Wednesday 7 September 2011

Play by Post - some thoughts

Gaming is an ongoing thing. 

I run four online games at the moment, all using the 4e rules for D&D.  All four campaigns have been running well over a year.  I play in a few games myself, usually between 3-5, so you could say I'm slightly addicted.

All of these are PbP (Play by Post) and my games are run on the Paizo forums - which is slightly surprising, given that Paizo is the home of Pathfinder and Pathfinder and 4e are not particularly compatible.  Both systems tend to have rabid adherents who are reluctant to find any good in the other system.  Having said that, most of the players I know are more pragmatic than that.  If they find a game they enjoy, they'll play it and hang the system.

PbP is a special animal.  The timescale is very different to a tabletop game and that has some interesting effects.  One of the biggest is that in general the standard of roleplay is much, much higher.  It requires some suspension of belief to accept that the very large bloke with a beard is a tiny halfling druid if you can see him sitting right there.  If, on the other hand, all you can see is an appropriate avatar and the written word, the character is instantly much more believeable. 
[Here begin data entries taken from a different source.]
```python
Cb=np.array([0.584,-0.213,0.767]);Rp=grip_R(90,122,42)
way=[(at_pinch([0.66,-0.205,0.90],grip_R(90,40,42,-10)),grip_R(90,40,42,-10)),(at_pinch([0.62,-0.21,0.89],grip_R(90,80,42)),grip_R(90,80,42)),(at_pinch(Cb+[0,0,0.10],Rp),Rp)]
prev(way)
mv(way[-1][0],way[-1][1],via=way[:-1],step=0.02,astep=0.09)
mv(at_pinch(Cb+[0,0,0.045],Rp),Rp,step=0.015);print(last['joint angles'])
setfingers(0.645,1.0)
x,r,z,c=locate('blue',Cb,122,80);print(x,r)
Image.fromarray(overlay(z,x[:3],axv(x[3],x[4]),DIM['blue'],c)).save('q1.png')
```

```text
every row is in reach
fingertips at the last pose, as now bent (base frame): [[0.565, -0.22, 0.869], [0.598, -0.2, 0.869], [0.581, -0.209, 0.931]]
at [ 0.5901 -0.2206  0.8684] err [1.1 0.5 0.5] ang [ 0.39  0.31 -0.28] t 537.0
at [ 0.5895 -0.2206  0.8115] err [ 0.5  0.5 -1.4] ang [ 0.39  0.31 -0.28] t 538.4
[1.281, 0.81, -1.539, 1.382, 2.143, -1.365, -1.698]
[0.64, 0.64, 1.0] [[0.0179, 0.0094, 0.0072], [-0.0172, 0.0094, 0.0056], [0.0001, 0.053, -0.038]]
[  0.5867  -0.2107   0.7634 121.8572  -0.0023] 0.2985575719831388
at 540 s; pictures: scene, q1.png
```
Tied into this is that the responses need not be immediate.  There is time to think about what a character would say.  In a table game, chances are that in any party of more than five, half of them will be wondering if the kettle has boiled yet and the other half will be scouring their character sheets working out how they can fit in an extra attack with bonus damage.  Few of them will be paying much attention to the lovingly crafted characterisations of their fellows.

The response time is good for a GM as well.  You have time to sort out rules quibbles behind the scenes.  You have time to check any more bizarre powers players or monsters use.  You have time, in short, to make informed decisions.  Those hair-pulling moments of "Ark - how does that work???" can all happen offstage.

There is a downside to all this joy, of course.  The timescale issue works both ways.  I am in the UK.  I have players who are in Australia and various parts of the US as well as a couple in the UK.  Different time zones in other words.  In a nutshell, this means that any kind of combat or social interaction can be paralysingly slow.  It can easily take a week to get through an entire round of a fight and much longer to decide on a plan of action.  Some players only really post during combat rounds, others will happily chat for days to the NPCs.  A balance must be found.

My own take on this is to be brutal.  During combat, I give any player 24 hours to post an action and if they don't I'll either delay them or post on their behalf.  Planning and social stuff I am more lenient, but in a PbP it behoves the GM to be pushy.  Very pushy.  Force them to make a choice.  You have to.  If you don't you're left with a bunch of characters stranded in the middle of nowhere unable to choose the left or right hand path.  This is how PbP games die.